Independent of the consideration of Roman usage, it is unquestionable that the funeral pile must have been in use in the British Isles for many generations before the era of the Roman Invasion, if not indeed before that of Rome's mythic founder. But the evidence of the Scottish tumuli, while it proves the ancient practice of cremation, shows also the contemporaneous custom of inhumation; nor is it possible, so far as I can see, to determine from the amount of evidence yet obtained, that one of these was esteemed more honourable than the other.[56] It is not, indeed, uncommon for the larger tumuli to contain a single cist, with the inhumed remains untouched by fire, and around it, at irregular intervals, several cinerary urns, sometimes varying in size and style, but all containing the half-burned bones and ashes of the dead. The inference which such an arrangement suggests would seem to point to inhumation as the more honourable rite; but even where either inhumation or cremation has been the sole mode of disposing of the bodies, we still detect obvious marks of distinction, and of superior honours conferred on one or more of the occupants of the tumulus. In one of the largest of a numerous group of tumuli near Stromness, in Orkney, which was opened by the Rev. Charles Clouster, minister of Sandwick, in 1835, evidences of six separate interments were found, all so disposed on the original soil, and in contact with each other, as scarcely to admit of doubt that the whole had taken place prior to the formation of the earthen mound beneath which they lay. Two large and carefully constructed cists occupied the centre, and contained burnt bones, but without urns; while around these were four other cists, extremely rude, and greatly inferior both in construction and dimensions. In such we probably should recognise the family cemetery,—the two larger and more important cists containing, it may be, the chief and his wife, and the surrounding ones their children, or favourite dependents, or perhaps their slaves.

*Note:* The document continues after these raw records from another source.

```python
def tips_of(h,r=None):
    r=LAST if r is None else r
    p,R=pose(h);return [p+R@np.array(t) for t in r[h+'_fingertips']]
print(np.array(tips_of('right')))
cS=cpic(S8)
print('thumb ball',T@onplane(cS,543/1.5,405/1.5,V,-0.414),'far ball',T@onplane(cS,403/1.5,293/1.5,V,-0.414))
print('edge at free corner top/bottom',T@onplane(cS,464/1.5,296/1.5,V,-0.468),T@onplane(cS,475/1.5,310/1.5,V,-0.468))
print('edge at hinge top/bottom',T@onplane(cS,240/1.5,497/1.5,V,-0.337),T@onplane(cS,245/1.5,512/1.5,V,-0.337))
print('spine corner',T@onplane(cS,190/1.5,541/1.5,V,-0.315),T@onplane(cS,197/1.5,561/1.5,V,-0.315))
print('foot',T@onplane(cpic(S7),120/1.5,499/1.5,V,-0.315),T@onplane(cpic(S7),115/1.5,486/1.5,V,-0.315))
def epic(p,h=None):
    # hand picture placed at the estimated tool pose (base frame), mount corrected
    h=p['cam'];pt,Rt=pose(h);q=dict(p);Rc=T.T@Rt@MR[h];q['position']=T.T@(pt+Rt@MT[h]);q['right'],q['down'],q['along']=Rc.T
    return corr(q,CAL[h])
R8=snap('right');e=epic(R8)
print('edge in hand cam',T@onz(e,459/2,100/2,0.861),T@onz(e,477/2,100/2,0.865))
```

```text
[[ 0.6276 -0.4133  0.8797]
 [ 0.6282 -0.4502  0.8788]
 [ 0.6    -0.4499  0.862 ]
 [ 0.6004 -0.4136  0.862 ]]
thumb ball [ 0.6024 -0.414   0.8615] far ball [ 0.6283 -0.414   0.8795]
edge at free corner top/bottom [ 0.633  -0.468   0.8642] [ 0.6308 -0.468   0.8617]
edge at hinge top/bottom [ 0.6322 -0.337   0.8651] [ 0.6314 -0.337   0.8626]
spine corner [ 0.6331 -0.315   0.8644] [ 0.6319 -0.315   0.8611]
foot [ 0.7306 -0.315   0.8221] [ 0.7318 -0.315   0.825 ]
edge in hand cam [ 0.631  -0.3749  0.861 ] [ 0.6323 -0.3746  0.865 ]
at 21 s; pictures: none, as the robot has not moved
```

One of the most interesting examples which have been accurately observed of simple interment accompanied with urns and relics entirely belonging to the primitive period, was discovered on the opening of a small tumulus in the parish of Cruden, Aberdeenshire. Within it was found a cist containing two skeletons nearly entire. One of these was that of an adult, while the other appeared to have been a youth of twelve or thirteen years of age, in addition to which there were also portions of the skeleton of a dog. Beside them stood two rude clay urns, slightly ornamented with encircling lines, but containing no incinerated remains; and within the cist were found seven flint arrow-heads, two flint knives, and a polished stone, similar to one now in the Scottish Museum, which is described in a succeeding chapter. It is slightly convex on one side, and concave on the other, with small holes drilled at the four corners, by which it would seem to have been attached, most probably, to the dress, as an article of personal adornment. These curious relics are now in the collection of Adam Arbuthnot, Esq., of Peterhead.